In 1998, for Les trois derniers jours de Fernando Pessoa, she began research with Denis Marleau, the artistic co-director of UBU compagnie de création, into the use of technology to create intimate vocal performances. Very careful to preserve what makes the theatre so unique—its living, breathing nature, the very heart of the experience—and particularly sensitive to the importance of the human voice, Tobin was determined not to dissociate the performers’ voices from their onstage physical bodies.
Inspired by her apprenticeships in London and New York, Nancy Tobin has developed her own approach to amplifying performers’ voices, boosting the volume to make the artists seem closer to the audience while preserving their voices’ natural texture and character.
Tobin has no fewer than 14 collaborations with Denis Marleau to her credit, either as a sound designer or as the creator of sound recording and projection devices. Some of her noteworthy projects include the immersive score created for Maurice Maeterlinck’s Les aveugles (2002), a remarkable theatrical installation at the Musée d’art contemporain de Montréal. In a very evocative manner, the artist imagined a poetic forest soundscape as perceived with great clarity by sight-impaired characters.

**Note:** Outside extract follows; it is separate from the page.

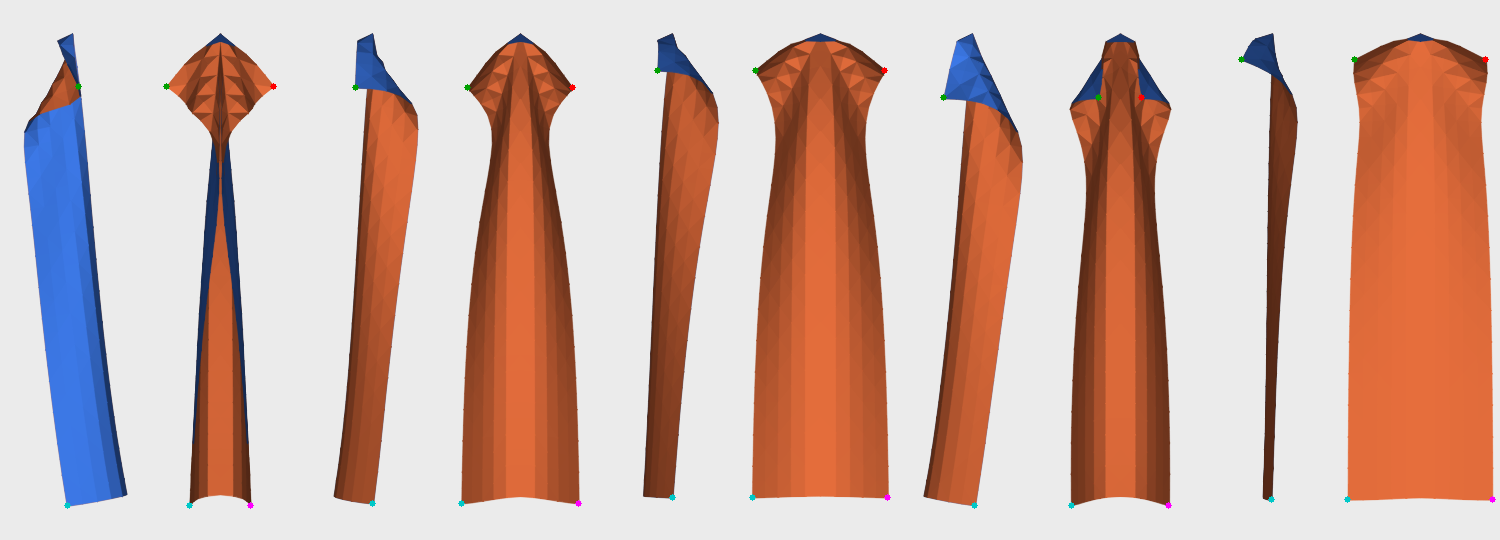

Tobin’s dedication to her art and her demanding nature are apparent in her constant desire to hone her skills, despite the years of experience and recognition she has already acquired. She earned a bachelor’s degree in dramatic art from Université du Québec à Montréal (UQAM) in 1989 and a master’s degree in theatre in 2017. In her thesis Le son au théâtre et en danse contemporaine: les principes conceptuels récurrents de ma pratique [Sound in theatre and contemporary dance: the recurring concepts underpinning my practice], she analyzed her own work. Since 2019, she has also been working on a Ph.D. in art studies and practice, again at UQAM.
Tobin is committed to sharing her knowledge with future generations. In addition to coaching National Theatre School of Canada students in sound design, she has been a lecturer for the “Sound in theatre” course at UQAM’s École supérieure de théâtre since 2011. In 2016, the university’s Faculty of Arts awarded her a “Prix d’excellence en enseignement” for excellence in teaching. Tobin has also published a description of her approach, Guide de la conception sonore selon Nancy Tobin 01 (2018). The inclusion of “01” in the title indicates that the booklet is the first in a series devoted to stage practitioners, which she plans to self-publish.
Nancy Tobin has not only made her mark on the performing arts: By sharing the results of her analysis and explorations, the sound designer continues to have a lasting influence on our acoustic environments.
This Conseil des arts de Montréal award was named for Jovette Marchessault as a tribute to a great “tuner of the soul,” whose body of work reflects her desire to bring women’s culture out of the shadows, to reshape history, and to forge a collective memory that allows women to be role models for any gender. The 2021–2022 edition of the Jovette-Marchessault Award will be geared to women authors, with the all for nominations going out in mid-November.